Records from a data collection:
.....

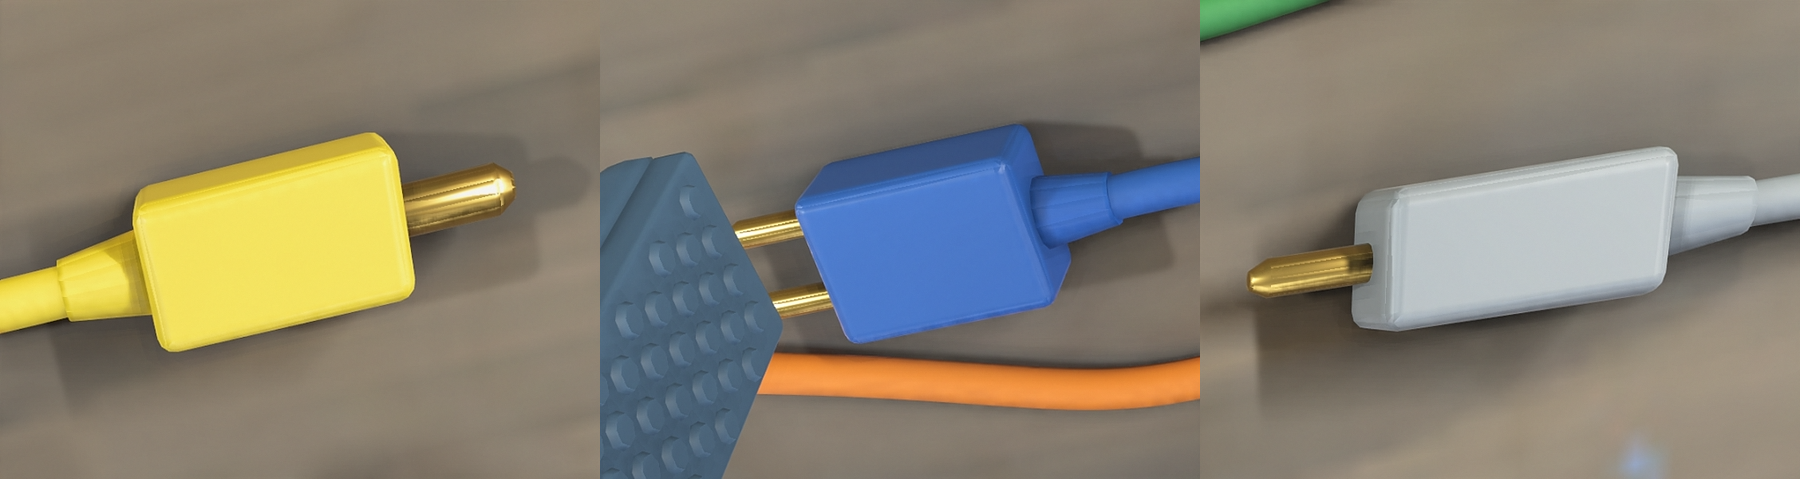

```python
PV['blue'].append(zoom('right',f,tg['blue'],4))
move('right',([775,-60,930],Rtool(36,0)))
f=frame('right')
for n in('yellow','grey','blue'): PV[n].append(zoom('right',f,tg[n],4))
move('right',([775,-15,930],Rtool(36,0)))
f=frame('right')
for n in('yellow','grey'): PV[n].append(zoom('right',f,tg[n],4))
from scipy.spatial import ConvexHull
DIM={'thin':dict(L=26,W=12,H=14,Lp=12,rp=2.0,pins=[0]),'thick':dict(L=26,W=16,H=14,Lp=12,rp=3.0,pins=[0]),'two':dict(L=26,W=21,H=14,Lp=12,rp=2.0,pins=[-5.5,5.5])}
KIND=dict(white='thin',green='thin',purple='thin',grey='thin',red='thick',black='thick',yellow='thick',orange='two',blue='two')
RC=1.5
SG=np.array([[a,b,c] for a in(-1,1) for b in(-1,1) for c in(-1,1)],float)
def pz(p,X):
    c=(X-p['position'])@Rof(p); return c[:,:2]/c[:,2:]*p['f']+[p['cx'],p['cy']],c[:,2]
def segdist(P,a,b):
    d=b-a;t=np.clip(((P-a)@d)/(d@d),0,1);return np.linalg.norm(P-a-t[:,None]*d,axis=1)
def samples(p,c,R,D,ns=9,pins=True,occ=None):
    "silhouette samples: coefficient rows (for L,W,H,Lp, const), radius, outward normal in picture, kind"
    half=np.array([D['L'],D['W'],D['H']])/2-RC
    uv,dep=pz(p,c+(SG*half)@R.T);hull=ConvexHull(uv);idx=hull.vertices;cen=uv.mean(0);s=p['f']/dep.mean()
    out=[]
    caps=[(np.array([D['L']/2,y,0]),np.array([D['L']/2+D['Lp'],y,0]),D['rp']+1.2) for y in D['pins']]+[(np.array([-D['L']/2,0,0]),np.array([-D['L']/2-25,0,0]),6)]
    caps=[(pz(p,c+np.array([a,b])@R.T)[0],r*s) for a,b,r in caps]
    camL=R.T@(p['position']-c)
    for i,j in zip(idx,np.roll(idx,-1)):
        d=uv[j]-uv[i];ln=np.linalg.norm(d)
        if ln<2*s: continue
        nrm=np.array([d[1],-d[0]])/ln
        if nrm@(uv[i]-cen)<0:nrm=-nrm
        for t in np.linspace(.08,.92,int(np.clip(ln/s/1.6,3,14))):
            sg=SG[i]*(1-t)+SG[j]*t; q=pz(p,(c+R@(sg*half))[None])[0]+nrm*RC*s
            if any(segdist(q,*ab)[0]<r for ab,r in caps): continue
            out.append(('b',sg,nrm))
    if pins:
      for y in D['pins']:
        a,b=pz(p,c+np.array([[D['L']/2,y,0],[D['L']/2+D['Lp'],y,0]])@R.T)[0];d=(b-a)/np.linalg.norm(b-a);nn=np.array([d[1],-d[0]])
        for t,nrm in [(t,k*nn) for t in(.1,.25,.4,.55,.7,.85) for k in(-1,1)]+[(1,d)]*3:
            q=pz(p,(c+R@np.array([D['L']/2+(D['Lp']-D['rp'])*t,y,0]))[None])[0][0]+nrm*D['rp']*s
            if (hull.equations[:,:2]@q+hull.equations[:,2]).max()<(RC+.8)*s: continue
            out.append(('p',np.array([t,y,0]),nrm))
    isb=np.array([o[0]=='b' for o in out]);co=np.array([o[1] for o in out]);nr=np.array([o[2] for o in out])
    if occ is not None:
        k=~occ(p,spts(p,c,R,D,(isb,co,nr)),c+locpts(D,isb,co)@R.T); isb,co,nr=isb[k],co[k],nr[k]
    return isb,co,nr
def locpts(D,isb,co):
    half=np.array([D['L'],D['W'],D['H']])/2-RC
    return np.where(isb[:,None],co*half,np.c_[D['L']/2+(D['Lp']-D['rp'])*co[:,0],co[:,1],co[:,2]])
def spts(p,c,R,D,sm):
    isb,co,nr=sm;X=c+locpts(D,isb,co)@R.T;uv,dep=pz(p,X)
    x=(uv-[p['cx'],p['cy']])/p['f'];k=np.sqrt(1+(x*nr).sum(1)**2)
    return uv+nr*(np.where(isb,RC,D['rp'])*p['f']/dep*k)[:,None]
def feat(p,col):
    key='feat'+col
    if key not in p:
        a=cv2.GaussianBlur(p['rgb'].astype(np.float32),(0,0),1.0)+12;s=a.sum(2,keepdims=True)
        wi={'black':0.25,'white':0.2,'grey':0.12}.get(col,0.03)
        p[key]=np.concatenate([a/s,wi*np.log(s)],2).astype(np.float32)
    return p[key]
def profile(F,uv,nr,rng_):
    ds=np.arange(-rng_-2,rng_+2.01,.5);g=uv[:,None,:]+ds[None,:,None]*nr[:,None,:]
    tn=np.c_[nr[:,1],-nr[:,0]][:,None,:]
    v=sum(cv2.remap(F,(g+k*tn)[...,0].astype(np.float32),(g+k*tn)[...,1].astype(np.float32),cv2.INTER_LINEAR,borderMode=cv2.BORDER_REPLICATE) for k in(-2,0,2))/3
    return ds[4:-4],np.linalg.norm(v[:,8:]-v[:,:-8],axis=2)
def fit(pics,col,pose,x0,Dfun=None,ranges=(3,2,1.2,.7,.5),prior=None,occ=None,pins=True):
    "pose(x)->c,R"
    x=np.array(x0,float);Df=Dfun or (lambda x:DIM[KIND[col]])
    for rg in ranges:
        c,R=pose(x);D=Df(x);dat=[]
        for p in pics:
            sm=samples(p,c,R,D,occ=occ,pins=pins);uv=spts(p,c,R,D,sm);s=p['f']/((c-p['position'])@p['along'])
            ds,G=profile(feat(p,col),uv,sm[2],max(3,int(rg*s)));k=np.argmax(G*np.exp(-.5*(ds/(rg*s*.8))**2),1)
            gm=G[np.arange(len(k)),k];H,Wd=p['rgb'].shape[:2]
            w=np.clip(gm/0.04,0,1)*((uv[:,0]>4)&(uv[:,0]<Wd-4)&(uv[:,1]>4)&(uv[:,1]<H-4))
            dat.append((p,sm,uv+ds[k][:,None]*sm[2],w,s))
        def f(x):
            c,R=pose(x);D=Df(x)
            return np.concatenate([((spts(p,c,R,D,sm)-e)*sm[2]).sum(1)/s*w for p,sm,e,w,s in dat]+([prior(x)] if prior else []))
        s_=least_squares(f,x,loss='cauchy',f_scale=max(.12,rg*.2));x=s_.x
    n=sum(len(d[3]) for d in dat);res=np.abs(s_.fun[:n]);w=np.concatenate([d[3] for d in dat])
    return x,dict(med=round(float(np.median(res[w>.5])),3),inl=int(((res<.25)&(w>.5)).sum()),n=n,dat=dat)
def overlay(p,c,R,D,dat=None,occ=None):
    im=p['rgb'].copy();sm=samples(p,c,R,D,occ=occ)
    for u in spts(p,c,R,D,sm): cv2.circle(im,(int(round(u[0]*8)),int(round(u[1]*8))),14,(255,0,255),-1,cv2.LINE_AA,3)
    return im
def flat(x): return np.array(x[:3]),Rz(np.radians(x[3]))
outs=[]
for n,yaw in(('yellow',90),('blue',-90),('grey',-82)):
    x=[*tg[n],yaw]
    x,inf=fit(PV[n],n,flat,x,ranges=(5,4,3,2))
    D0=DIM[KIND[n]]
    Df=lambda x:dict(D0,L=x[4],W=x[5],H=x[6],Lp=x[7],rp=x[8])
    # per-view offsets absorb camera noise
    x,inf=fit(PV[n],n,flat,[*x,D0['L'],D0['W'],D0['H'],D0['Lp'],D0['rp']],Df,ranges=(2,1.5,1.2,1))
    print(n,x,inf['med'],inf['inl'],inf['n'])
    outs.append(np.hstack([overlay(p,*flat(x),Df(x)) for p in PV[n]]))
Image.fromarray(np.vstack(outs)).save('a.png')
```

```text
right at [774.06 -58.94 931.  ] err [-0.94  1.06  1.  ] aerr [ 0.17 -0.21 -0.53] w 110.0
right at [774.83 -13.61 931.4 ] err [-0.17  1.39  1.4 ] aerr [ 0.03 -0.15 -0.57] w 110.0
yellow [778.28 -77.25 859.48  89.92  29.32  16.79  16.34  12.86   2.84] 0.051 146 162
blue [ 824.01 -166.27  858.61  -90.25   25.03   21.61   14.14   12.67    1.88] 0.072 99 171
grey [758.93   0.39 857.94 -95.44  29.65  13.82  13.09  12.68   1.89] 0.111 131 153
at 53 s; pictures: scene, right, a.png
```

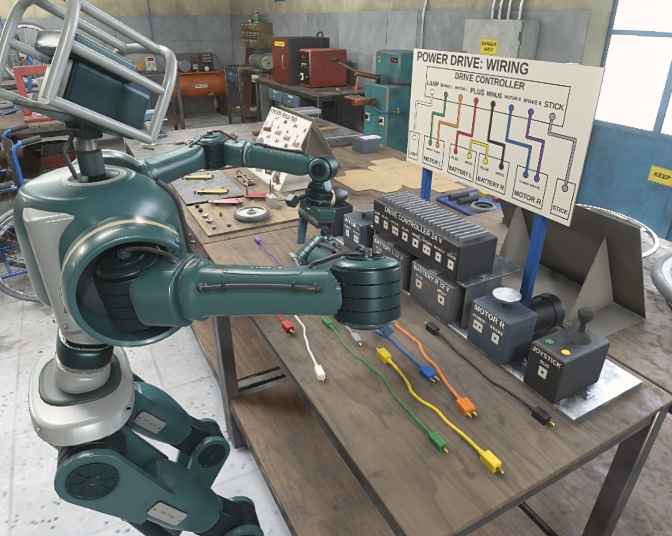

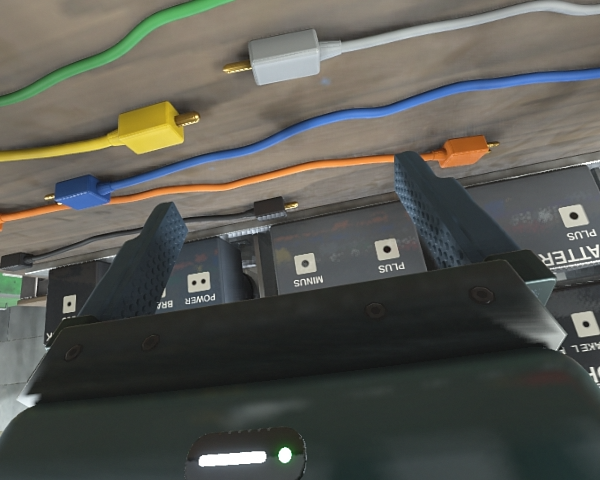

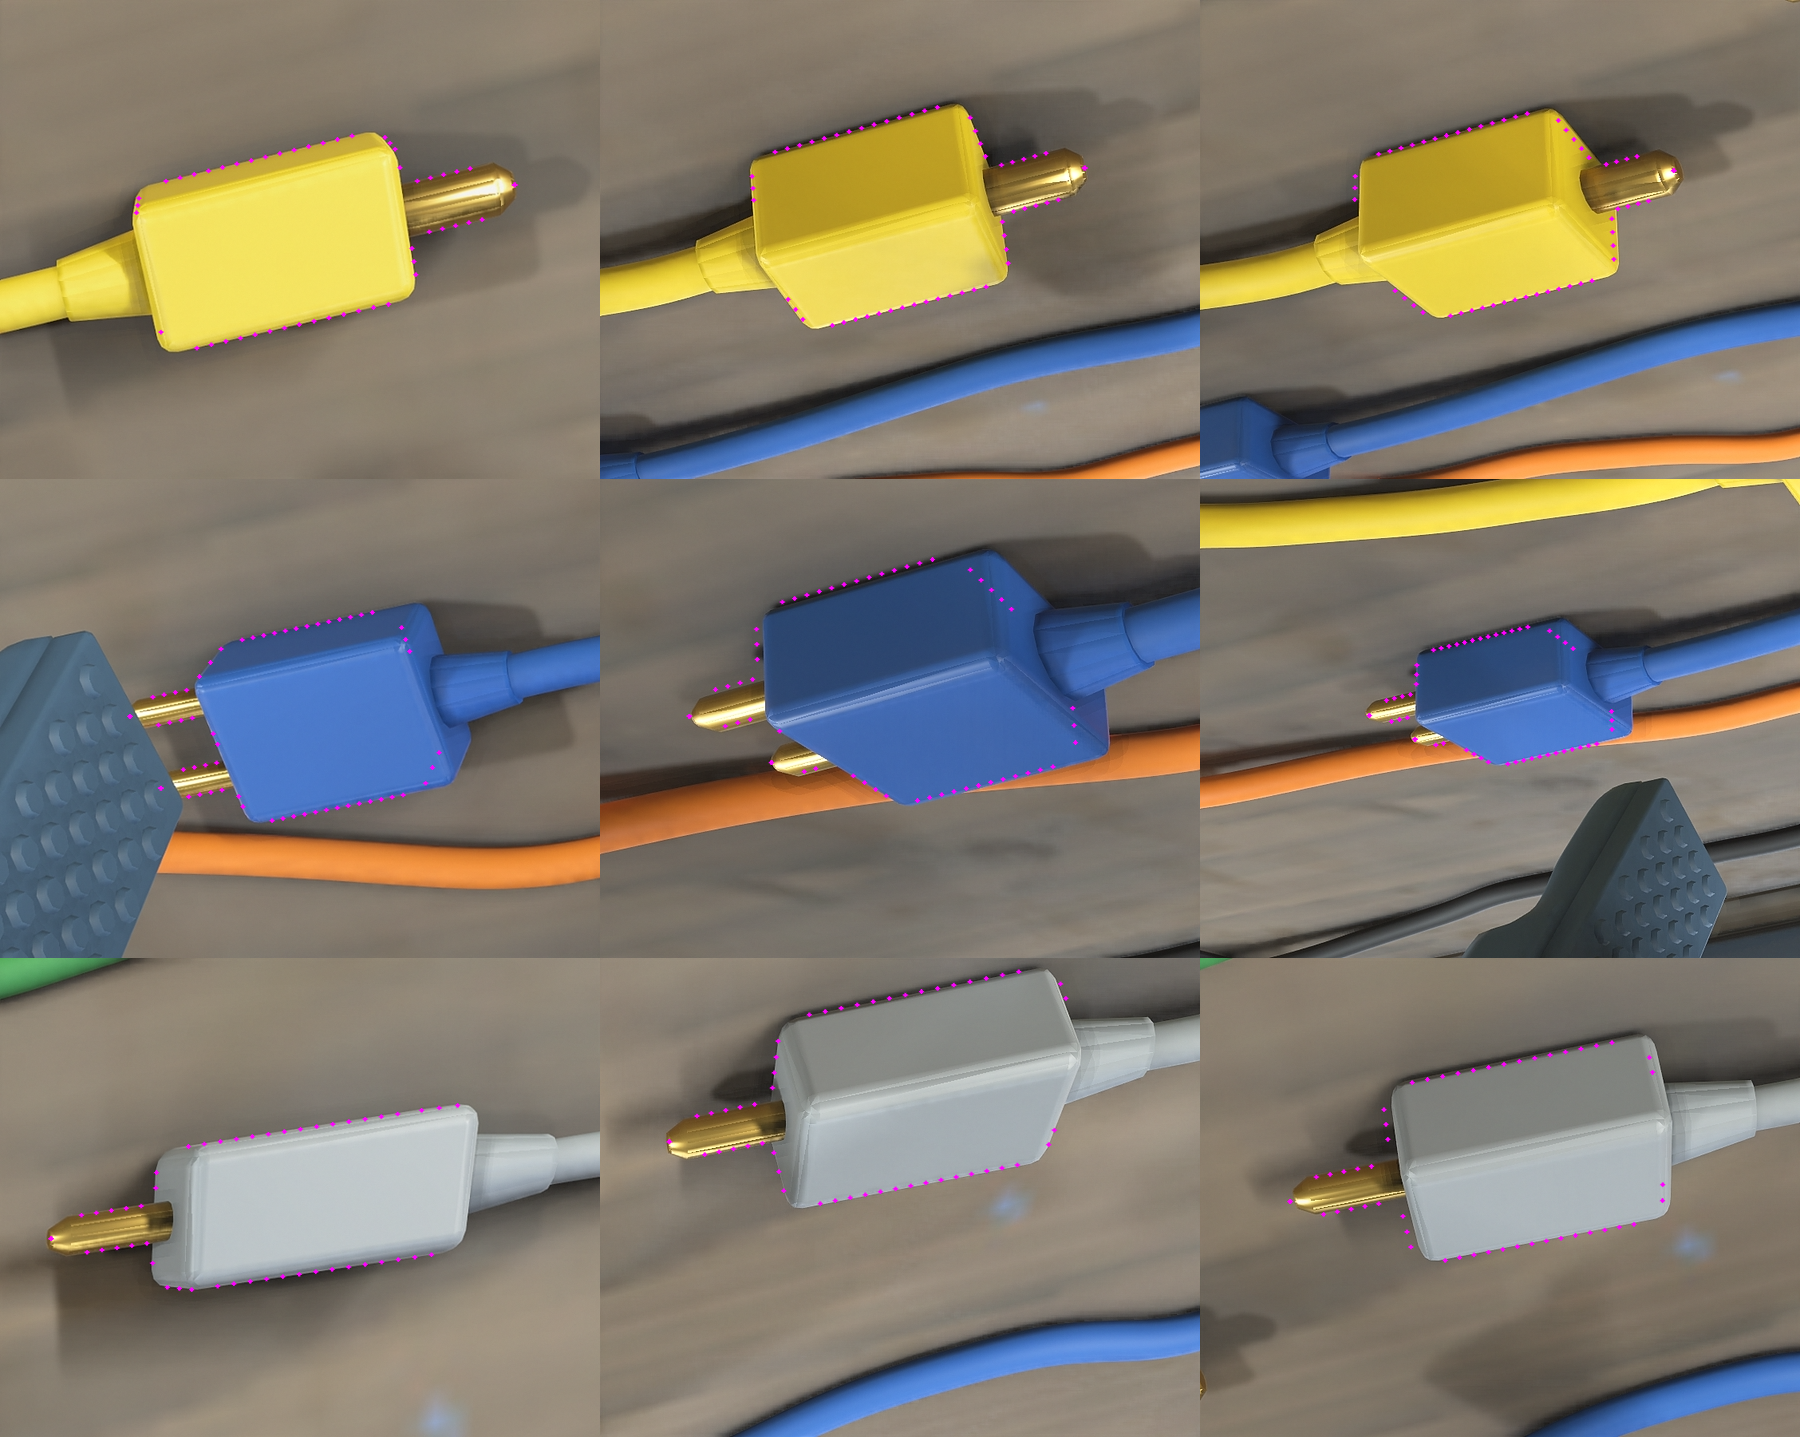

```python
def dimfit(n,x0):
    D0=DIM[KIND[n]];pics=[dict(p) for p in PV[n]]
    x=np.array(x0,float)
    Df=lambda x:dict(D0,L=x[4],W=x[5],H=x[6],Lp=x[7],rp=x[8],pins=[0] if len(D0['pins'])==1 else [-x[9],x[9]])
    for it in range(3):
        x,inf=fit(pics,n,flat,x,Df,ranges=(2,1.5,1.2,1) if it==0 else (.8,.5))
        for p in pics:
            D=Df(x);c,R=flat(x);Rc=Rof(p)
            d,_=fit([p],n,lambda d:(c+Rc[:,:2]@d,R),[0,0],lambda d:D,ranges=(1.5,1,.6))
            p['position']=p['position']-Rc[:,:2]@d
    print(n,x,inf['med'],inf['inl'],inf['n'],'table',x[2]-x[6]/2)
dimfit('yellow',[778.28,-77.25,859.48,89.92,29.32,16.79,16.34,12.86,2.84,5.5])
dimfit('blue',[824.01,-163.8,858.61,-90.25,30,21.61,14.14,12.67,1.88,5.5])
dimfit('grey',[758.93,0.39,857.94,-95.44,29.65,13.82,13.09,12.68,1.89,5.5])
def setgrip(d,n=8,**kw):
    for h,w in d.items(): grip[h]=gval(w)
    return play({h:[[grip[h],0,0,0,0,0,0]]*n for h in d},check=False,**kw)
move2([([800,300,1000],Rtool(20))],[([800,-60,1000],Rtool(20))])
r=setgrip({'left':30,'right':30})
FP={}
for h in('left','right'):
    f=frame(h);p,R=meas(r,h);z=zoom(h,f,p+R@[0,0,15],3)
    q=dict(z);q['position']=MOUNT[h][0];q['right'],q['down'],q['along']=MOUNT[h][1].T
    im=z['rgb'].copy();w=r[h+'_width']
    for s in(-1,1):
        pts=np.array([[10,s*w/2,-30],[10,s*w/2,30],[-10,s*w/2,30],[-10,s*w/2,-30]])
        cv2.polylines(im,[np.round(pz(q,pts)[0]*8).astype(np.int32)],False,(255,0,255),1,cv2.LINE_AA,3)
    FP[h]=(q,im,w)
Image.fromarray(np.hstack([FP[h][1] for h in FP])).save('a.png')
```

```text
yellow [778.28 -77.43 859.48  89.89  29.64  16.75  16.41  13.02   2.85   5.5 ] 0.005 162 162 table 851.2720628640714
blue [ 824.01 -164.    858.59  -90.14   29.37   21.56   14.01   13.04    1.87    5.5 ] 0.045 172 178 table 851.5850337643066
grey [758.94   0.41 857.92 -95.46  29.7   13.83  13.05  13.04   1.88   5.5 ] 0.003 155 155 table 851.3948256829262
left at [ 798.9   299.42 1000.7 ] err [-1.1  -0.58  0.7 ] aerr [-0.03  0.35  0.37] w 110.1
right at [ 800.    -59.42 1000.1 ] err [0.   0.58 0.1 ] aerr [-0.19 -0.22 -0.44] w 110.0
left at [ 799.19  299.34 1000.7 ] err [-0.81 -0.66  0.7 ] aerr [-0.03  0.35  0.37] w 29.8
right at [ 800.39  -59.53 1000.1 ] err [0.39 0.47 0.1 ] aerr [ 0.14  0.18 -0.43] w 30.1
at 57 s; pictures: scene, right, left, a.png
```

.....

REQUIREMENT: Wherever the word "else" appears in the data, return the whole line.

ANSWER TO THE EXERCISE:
            return np.concatenate([((spts(p,c,R,D,sm)-e)*sm[2]).sum(1)/s*w for p,sm,e,w,s in dat]+([prior(x)] if prior else []))
    Df=lambda x:dict(D0,L=x[4],W=x[5],H=x[6],Lp=x[7],rp=x[8],pins=[0] if len(D0['pins'])==1 else [-x[9],x[9]])
        x,inf=fit(pics,n,flat,x,Df,ranges=(2,1.5,1.2,1) if it==0 else (.8,.5))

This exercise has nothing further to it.